L'eau potable luxembourgeoise est composée à moitié d'eaux souterraines et à moitié d'eaux de surface. La consommation régulière d’eau potable a doublé au Luxembourg au cours des dernières 15 années. L'eau potable est donc de plus en plus considérée comme un aliment local et fiable.
Pour continuer à garantir la qualité de l'eau potable, une nouvelle loi a été votée fin décembre. Elle est entrée en vigueur ce 1er janvier 2023. L'accès à l'eau potable va être davantage facilité, par exemple avec des fontaines dans les espaces publics.
Par ailleurs, de l'eau du robinet va être disponible dans les administrations et les bâtiments publics. Le ministère de l'Environnement souhaite également que les restaurants proposent de l'eau du robinet gratuitement ou à bas prix - cela doit cependant rester sur la base du volontariat.
Afin de continuer à pouvoir garantir la qualité, les normes notamment doivent être actualisées, explique Tom Schaul du ministère de l'Environnement: "Il y a des paramètres où les valeurs limites deviennent plus strictes comme le plomb. Et d'autres paramètres sont plus spécifiés, comme ceux des agents phytosanitaires."
Pour la ministre de l'Environnement, Joelle Welfring, le prix unique de l'eau au Luxembourg ne sera pas évident pour les 102 communes que compte le pays aux infrastructures différentes.
"Et si vous regardez de manière plus approfondie, ce n'est pas nécessairement quelque chose que tout le monde veut. Ce n'est pas pour demain ou après-demain, mais nous allons nous en occuper pour de bon", assure Joelle Welfring.

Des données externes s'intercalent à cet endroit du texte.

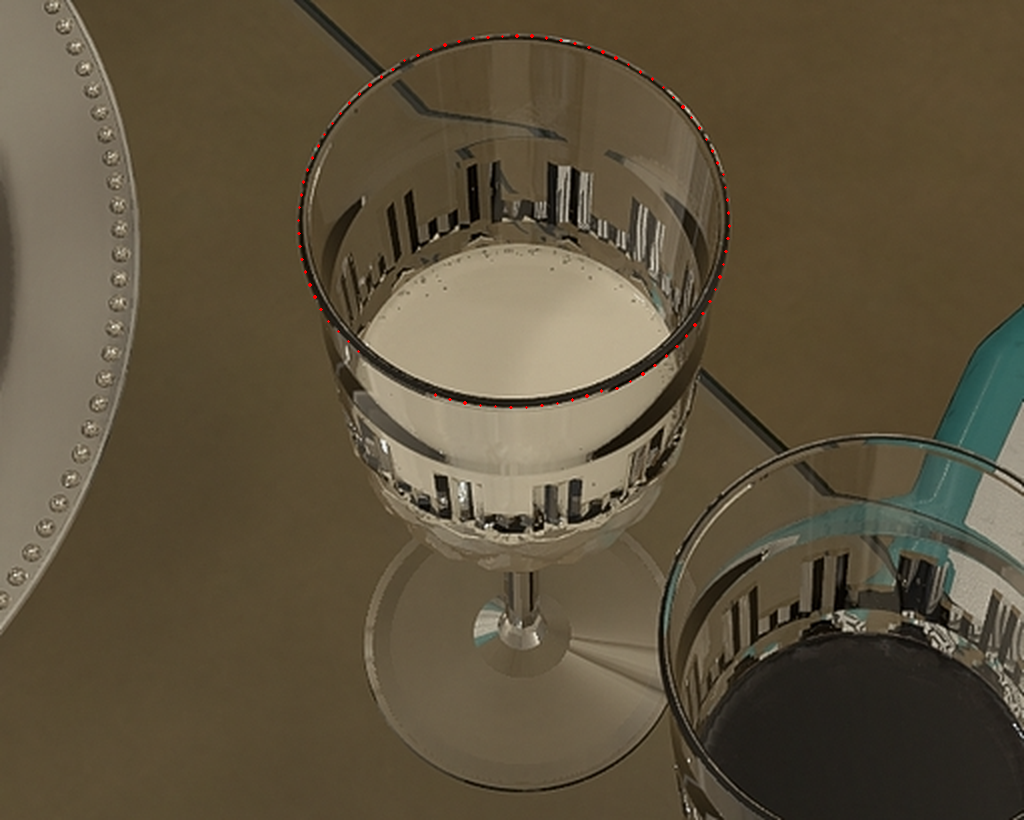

Le président du syndicat de communes Syvicol, Emile Eicher a confirmé qu'un prix unique de l'eau fait l'objet d'un débat houleux entre les communes. La différence de prix serait cependant bien plus importante pour les eaux usées que pour l'eau potable.

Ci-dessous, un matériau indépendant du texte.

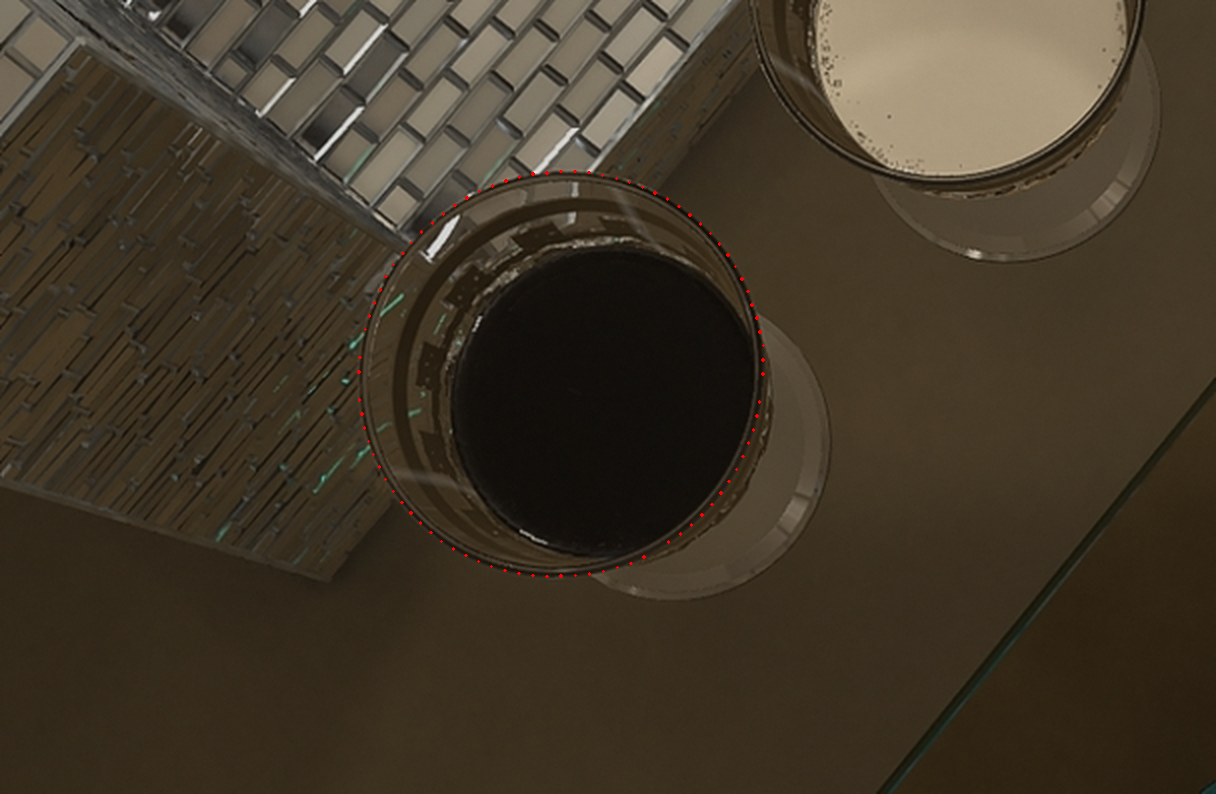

Rappelons que les communes ont la responsabilité particulière de l'approvisionnement en eau potable. La loi interdit sa privatisation.
L'augmentation des prix de l'énergie n'aurait pas d'impact direct sur le prix de l'eau pour les ménages.
"Parce qu'il y a une méthode de calcul à partir des différentes catégories sectorielles. L'industrie et d'autres utilisateurs se partagent ces coûts. Et ce qui est aussi important et très actuel avec le syndicat SEBES, c'est que vous vous attaquez plus activement aux prix de l'énergie en misant sur les énergies renouvelables pour vous-même", exlique Joelle Welfring.
Le président du syndicat de communes Syvicol, Emile Eicher a confirmé qu'un prix unique de l'eau fait l'objet d'un débat houleux entre les communes. La différence de prix serait cependant bien plus importante pour les eaux usées que pour l'eau potable.